Weight and zippers aside, it is hard to beat the quality you get from the Nightfall 2 when you consider the $140 price tag. Jumping up in weight savings or material quality will push you closer to the $200 mark. Overall, I thought the Nightfall 2 was easy to set up, spacious, and well equipped for three season camping. Just don’t expect it to bail you out of too many domestic skirmishes…that’s a lot for any tent to handle.

The Good: Easy to set up, roomy, and budget friendly

The Bad: Zipper snags often; a bit heavy for backpacking

The Verdict: The Nightfall 2 is a great option for campers who want three season protection without breaking the bank.

3 comments for “Slumberjack Nightfall 2 Tent teview

  1. whitenoise
    August 23, 2017 at 10:56 am

    Thank you for the review! I was looking at this tent primarily because it is the only one I’ve found at this price point that appears to have all the features I’m looking for. Had a couple of questions about things you touched on in the review:

    Fast Pitch & Pack up – This is extremely important to me. Any idea how much time to pitch and pack up?

    Removable Inner – Did you get a chance to try out the “toggle” style attachments? How much of a PIA is it to remove the inner while leaving the outer setup? And vice versa?

    Zipper quality – You mentioned the zippers being hard to use but did you find the quality and their heft to be generally acceptable?

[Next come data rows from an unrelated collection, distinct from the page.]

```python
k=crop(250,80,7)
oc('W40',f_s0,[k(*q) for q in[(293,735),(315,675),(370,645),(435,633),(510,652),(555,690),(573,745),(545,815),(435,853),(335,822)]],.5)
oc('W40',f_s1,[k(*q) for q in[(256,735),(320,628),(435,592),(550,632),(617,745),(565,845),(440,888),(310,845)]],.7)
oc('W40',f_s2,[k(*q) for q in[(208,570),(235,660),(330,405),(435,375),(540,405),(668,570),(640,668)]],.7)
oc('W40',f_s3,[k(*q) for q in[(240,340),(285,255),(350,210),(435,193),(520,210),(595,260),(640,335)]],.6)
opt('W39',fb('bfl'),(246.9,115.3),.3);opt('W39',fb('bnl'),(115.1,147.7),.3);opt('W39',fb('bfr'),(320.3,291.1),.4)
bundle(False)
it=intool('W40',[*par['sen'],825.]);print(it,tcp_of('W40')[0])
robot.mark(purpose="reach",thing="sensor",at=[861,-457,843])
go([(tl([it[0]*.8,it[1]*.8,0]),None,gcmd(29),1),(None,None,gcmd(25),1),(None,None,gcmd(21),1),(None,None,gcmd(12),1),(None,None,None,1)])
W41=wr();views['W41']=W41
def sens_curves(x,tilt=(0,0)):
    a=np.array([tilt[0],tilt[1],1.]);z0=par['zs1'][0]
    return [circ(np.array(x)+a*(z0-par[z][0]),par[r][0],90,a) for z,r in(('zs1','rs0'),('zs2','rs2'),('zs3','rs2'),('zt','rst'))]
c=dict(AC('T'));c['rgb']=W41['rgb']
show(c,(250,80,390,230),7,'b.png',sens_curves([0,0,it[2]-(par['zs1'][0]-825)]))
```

  2. August 24, 2017 at 11:12 pm

    whitenoise-
    Thanks for the questions. I agree with your search: it is tough to find a comparable tent at this price. Hope this helps.
    Fast Pitch/Pack Up- overall very quick. Had it up in 5 minutes in the field. Practiced a couple times at home to dial in the pole setup. Pretty easy. Pack up a bit longer; more like 10 minutes or so. Most difficult part is getting the fly/body rolled up tight enough to fit into the stuff sack. Kind of a PIA but a couple practices makes it easier.

    Removable Inner- I used the toggles to cinch things down a bit tighter than it came out of the box. User friendly, but like the zippers they are a little on the “cheaper” side (feel like they could wear down with extended use). I did not remove the inner body from the fly after setup. I did remove it once at home when the tent was collapsed just to check it out; didn’t seem like it would be a pain.

    Zipper Quality- these are built just fine, my problems were with the zipper tracks. They never seem to be taught enough for an easy zip-up or zip-down. Didn’t think they would break, but were definitely an annoyance every time I used them

  3. whitenoise
    August 25, 2017 at 10:04 am

    Hey Ryan – Thanks for the reply! Bought the Nightfall 3 based on the info here.